Prenez, tout d’abord, la façon dont les gens se réfèrent aux femmes célibataires par rapport aux hommes. En portugais, par exemple, le terme « solteirona » a un sens beaucoup plus péjoratif que sa forme masculine, « solteirão ». (je propose de supprimer cette phrase en gras)
En anglais, le mot « spinster » est apparu à la fin du Moyen Âge pour désigner les femmes qui tissaient la laine pour gagner leur vie. La plupart d’entre elles n’étaient pas mariées. Il leur était plus facile d’obtenir ce travail considéré comme inférieur, puisque les emplois les plus recherchés étaient généralement réservés aux femmes mariées – qui, avec leurs maris, pouvaient se payer les matériaux nécessaires à des emplois plus respectables.
Les hommes célibataires, quant à eux, sont appelés « bachelors » en anglais, et sont généralement décrits comme drôles, potentiellement charmants (lorsqu’ils ne sont pas de mauvaise réputation), insouciants et vivant au mieux leur vie – des caractéristiques positives qui remontent aux « Contes de Canterbury » de Geoffrey Chaucer, à la fin du 14e siècle.
Le terme « vieille fille » a acquis une connotation négative au fil du temps, dénigrant les femmes célibataires (et jeunes) dans la culture populaire, comme dans le film et le livre « Le Journal de Bridget Jones » (le personnage-titre a un peu plus de 30 ans et a un emploi stable à Londres, mais s’inquiète de son statut de vieille fille, ou « spinster »).
« Selon la sagesse conventionnelle – qui n’est ni sage, ni exacte – les femmes s’inquiètent davantage du mariage que les hommes », estime DePaulo. « Donc je pense que les femmes célibataires sont plus souvent soumises à des questions ennuyeuses comme « est-ce que vous sortez avec quelqu’un ? ».
Mme Abrams, quant à elle, se souvient que ses clientes sont plus nombreuses que ses clients à partager des expériences qui leur ont causé de l’embarras quant au fait d’être célibataire, mais souligne que la plupart de ses clients sont des femmes.
« Les hommes célibataires peuvent également être traités de manière désobligeante et arrogante », ajoute DePaulo, les gens les considérant comme infantiles, incapables de s’occuper d’eux-mêmes ou « obsédés par le sexe ».
Les différences culturelles peuvent également influencer la gêne des célibataires. Sur le plan professionnel, M. Abrams a rencontré des familles originaires de Corée, de Chine et d’Inde, qui ont tendance à être plus embarrassées par les membres de leur famille du fait de leur célibat, ainsi que certains de ses clients qui ont quitté le centre des États-Unis pour s’installer à New York.

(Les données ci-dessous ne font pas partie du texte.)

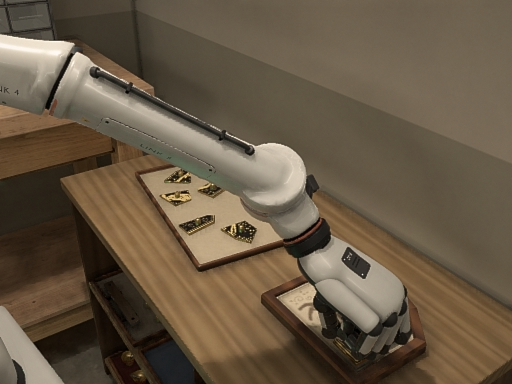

Ces cultures ont tendance à accorder plus d’importance aux rôles traditionnels des hommes et des femmes dans le cadre du mariage et ne pas se conformer à ces traditions peut sembler très peu conventionnel. « Un client m’a dit que sa famille était embarrassée parce qu’elle n’avait pas eu d’enfant à l’âge de 30 ans ou même avant », se souvient Mme Abrams.
Le « pouvoir des chiffres »
Le sens du mot « célibataire » est en train de changer. Certains experts estiment que ces changements comportementaux et culturels pourraient contribuer à normaliser les célibataires – et peut-être à réduire l’envie de juger ceux qui n’ont pas de partenaire.

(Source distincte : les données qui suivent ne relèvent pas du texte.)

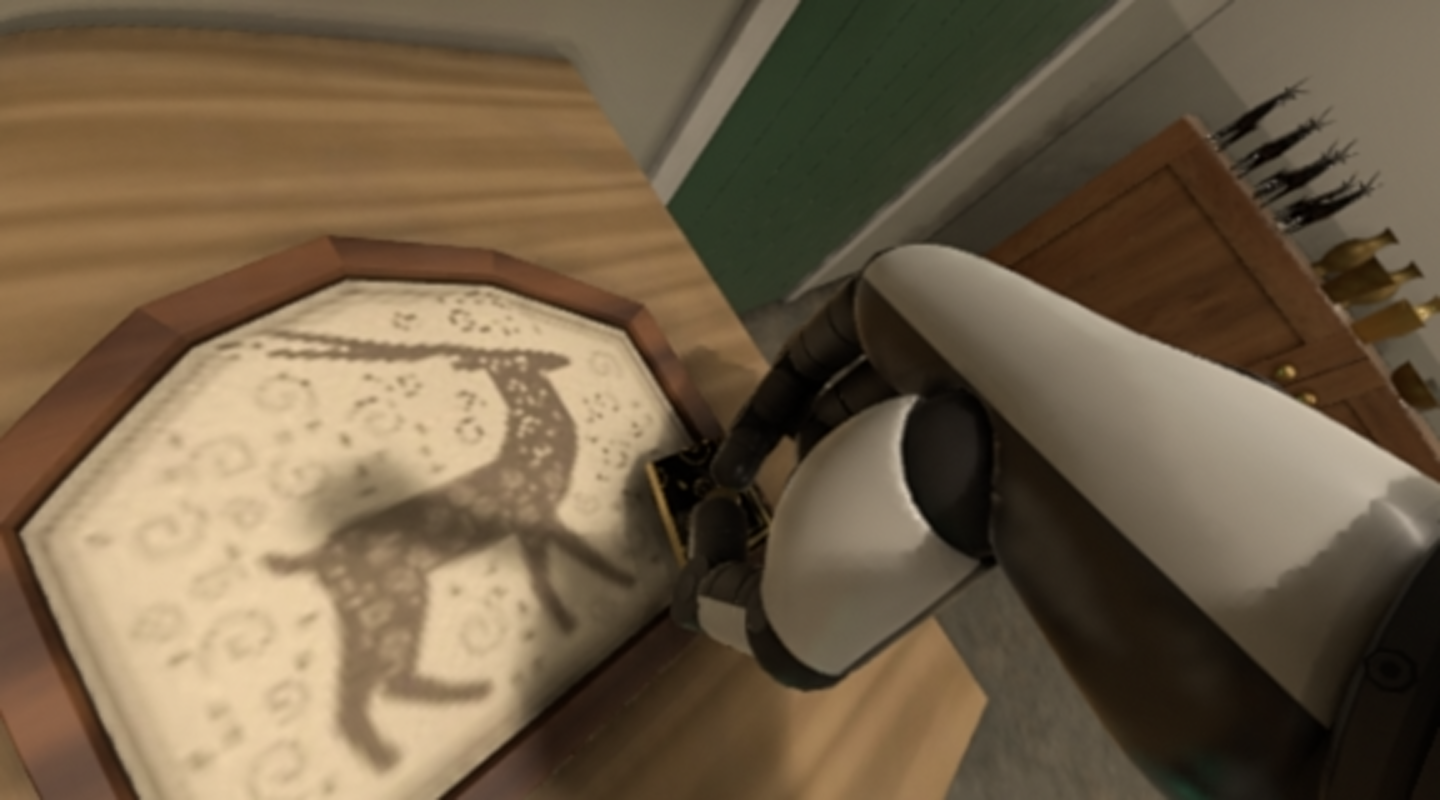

Ces dernières années, des personnalités influentes des réseaux sociaux et des célébrités traditionnelles ont parlé avec fierté de leur célibat. L’actrice Emma Watson, par exemple, a décrit son statut en public comme un « partenariat avec elle-même », encourageant les autres à considérer l’absence de partenaire romantique comme un élément positif plutôt que négatif.